Korea Atomic Energy Research Institute, 111, Daedeok-daero 989beon-gil, Yuseong-gu, Daejeon 34057, Republic of Korea

Received 2024-03-05 ; Revised 2024-03-25 ; Approved 2024-04-15

Abstract

As the importance of sustainable energy technologies increases, spent nuclear fuels (SNFs) needs to be managed safely and efficiently, in a way as deep geological disposal (DGD). Since DGD canister should provide a long-term isolation of SNFs from biosphere, public safety, and environmental protection, the canister material should have high corrosion resistance.

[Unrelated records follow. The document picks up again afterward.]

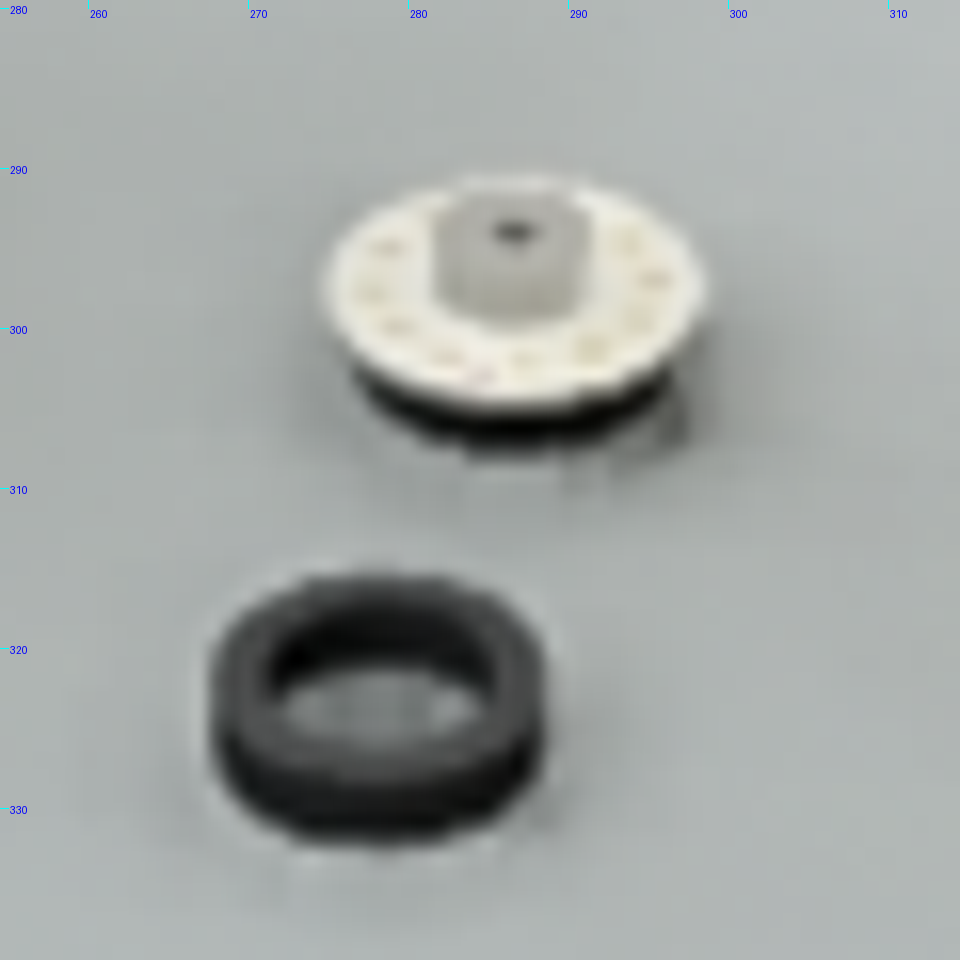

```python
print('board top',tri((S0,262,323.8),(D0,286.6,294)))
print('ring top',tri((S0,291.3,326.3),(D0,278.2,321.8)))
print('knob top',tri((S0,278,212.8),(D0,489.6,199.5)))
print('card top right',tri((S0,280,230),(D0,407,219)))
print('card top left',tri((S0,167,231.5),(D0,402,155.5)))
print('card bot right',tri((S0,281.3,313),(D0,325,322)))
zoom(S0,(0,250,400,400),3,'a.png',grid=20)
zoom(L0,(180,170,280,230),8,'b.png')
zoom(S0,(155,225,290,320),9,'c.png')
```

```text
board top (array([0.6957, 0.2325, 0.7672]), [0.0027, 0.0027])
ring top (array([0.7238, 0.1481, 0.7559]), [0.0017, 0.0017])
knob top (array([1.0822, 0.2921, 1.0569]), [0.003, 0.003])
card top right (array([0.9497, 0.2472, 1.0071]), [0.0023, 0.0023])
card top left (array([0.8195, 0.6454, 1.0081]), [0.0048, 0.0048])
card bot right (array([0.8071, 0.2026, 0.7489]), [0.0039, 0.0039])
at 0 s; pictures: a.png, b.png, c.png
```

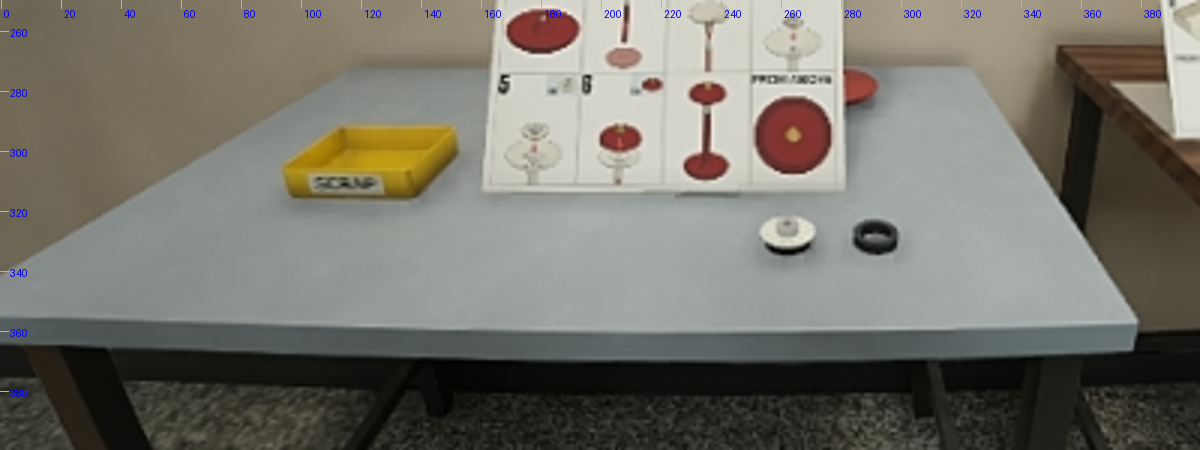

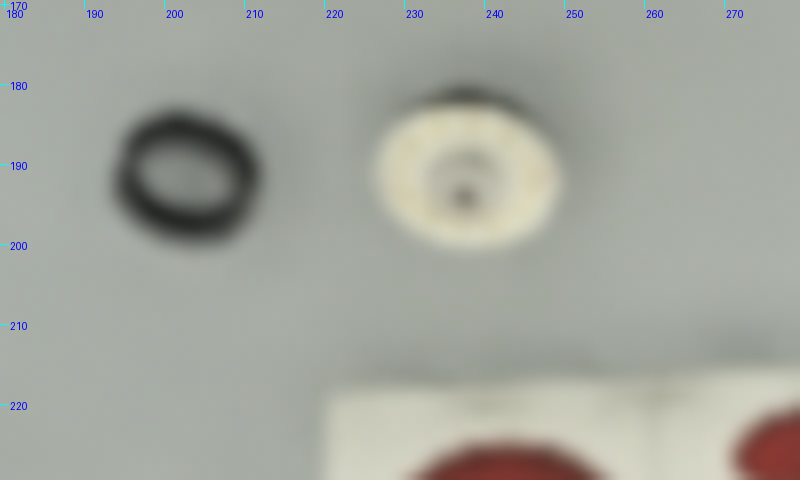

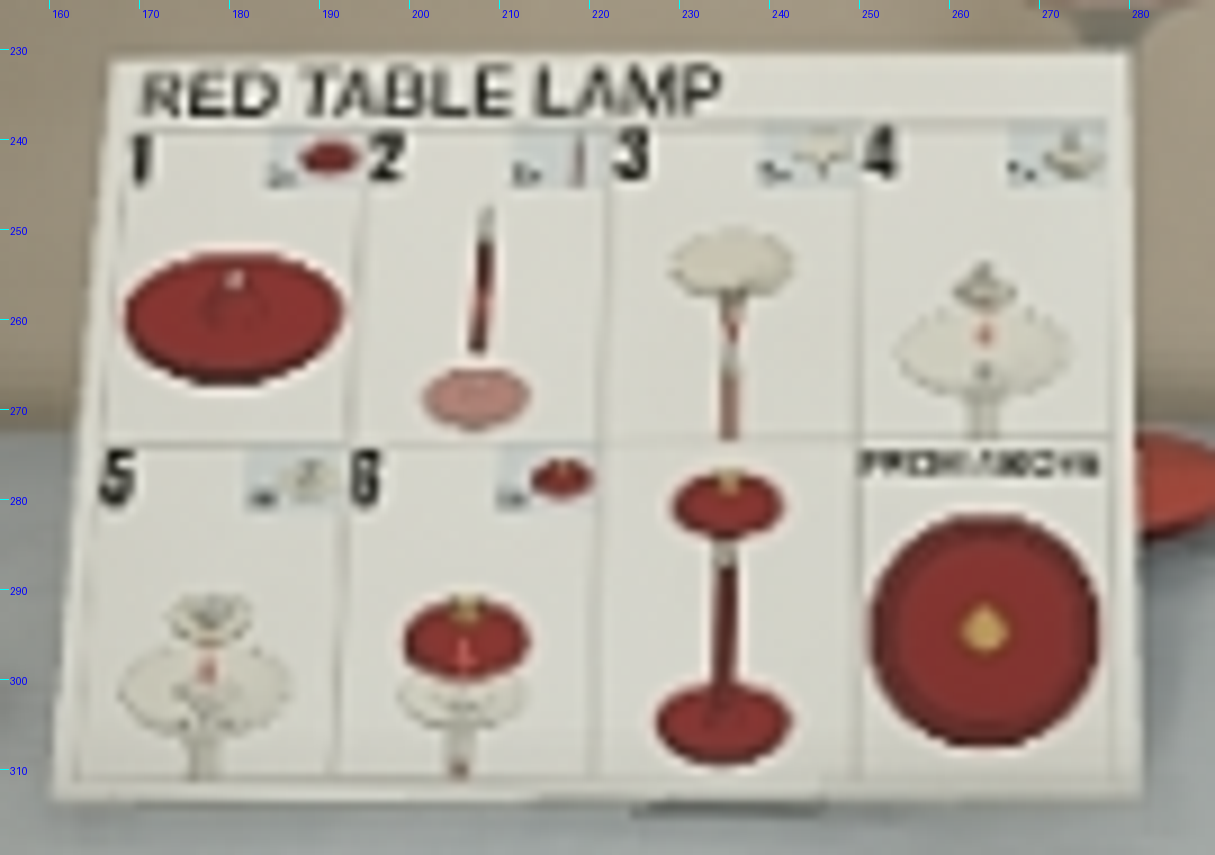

In this regard, this study investigated the feasibility of a Cu-Ni film fabricated by additive manufacturing (AM) as a corrosion-resistant layer for DGD canister applications. In particular, a wire-fed AM technique was used to prepare millimeter-scale CuNi film onto carbon steel substrate. Electrochemical investigations were conducted by using aerated groundwater from the KAERI underground research tunnel (KURT) as an electrolyte with an NaCl additive to identify the oxic corrosion characteristics of the CuNi film. Findings show that the AM-CuNi film has enhanced corrosion resistance (i.e., lower corrosion current density and dense passive layer) in an NaCl-added groundwater solution. For the application to a DGD canister, more systematic research is needed to understand the microstructure performance, mechanical properties, and associated corrosion resistance in the presence of various corroding agents.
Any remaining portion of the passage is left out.